The SPDR S&P Dividend ETF tracks the S&P High Yield Dividend Aristocrats Index, comprised of the 50 highest-yielding dividend stocks that have increased payouts in each of the past 25 years. This includes companies of all sizes, as the emphasis on yield allows for many small-cap stocks to be included in the ETF. With more than $8 billion in assets, the SDY yields 3.2% and provided total returns of 9.8% in 2011.

Exchange-traded funds are ideal vehicles for speculators, traders and investors alike. Like a stock, an ETF has movement and pricing patterns. By the very nature of an ETF, the volatility is lower than the market as a whole — the SDY has a beta of 0.87 — but while not as volatile as the average stock, it does fluctuate.

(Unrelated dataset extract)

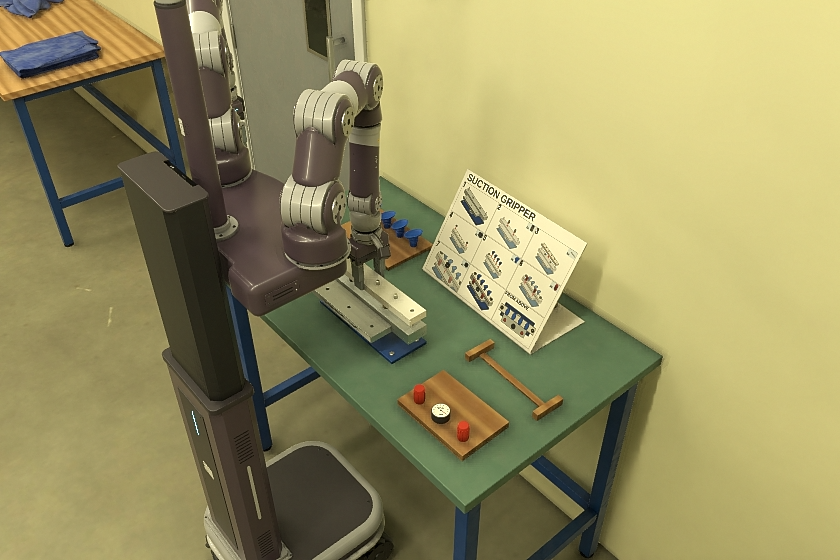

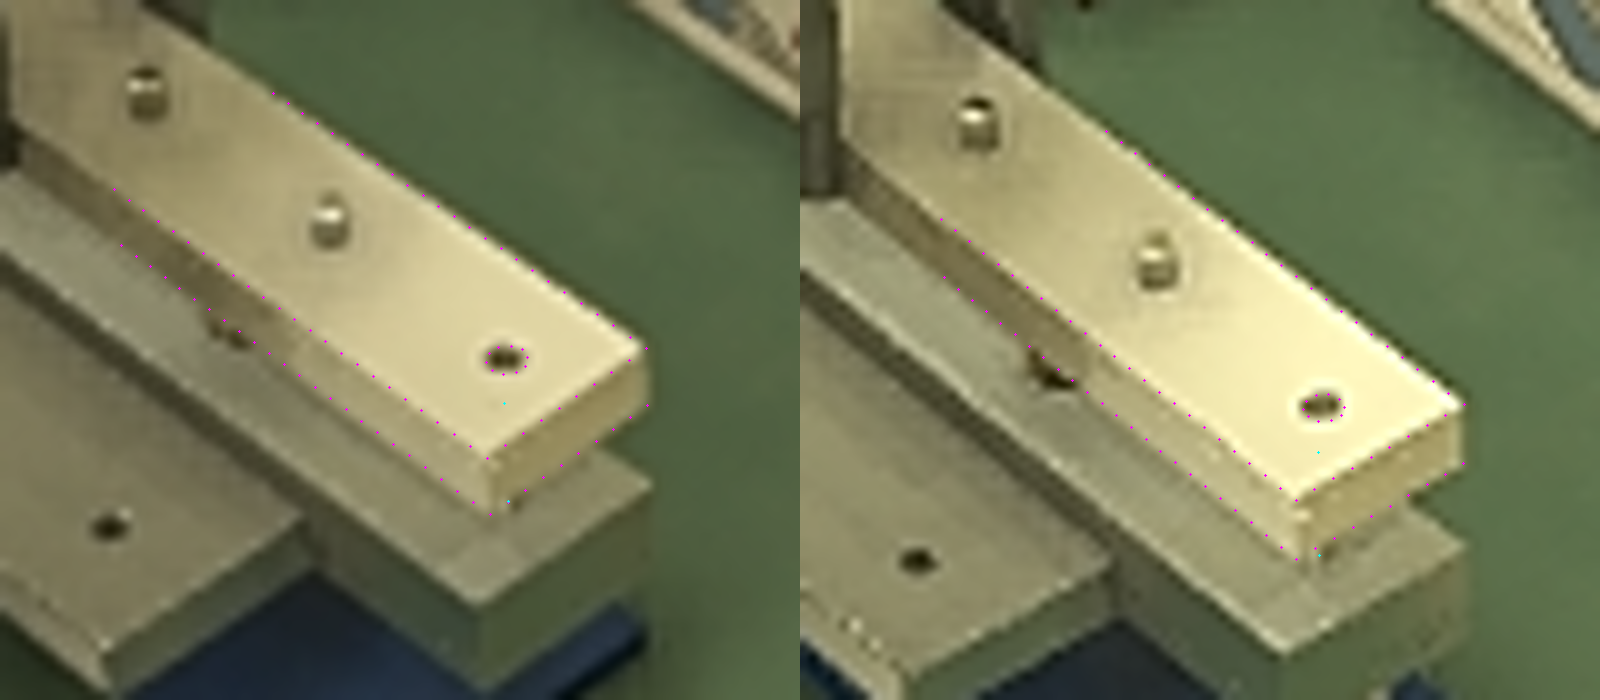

For the past 52 weeks, SDY’s price range has been $44.90 to $54.83. Speculators can buy and sell for profits based on mean reversion trading.

The dividend feature allows for capture-the-dividend trading. This can be very profitable and exposes an investor’s capital for only four very short periods a year when the security goes ex-dividend, as detailed in a previous article. Capture-the-dividend trading allows for the individual to have the “perfect trading day,” with all positions closed when the bell rings.

For investors, the price movements of the SDY should be monitored to buy at the most desirable level. If a certain income yield is the target, then patiently wait for the dips. At the low for the past 52 weeks, SDY’s dividend yield would have been around 4%. The average yield for an S&P 500 is around 2%. And the investor would enjoy not only twice the return of the S&P average, but greater diversity than owning just a single stock — and at a much lower cost than trying to buy and sell 50 different equities to replicate SDY’s holdings.

As of this writing, Jonathan Yates did not hold a position in any of the aforementioned securities.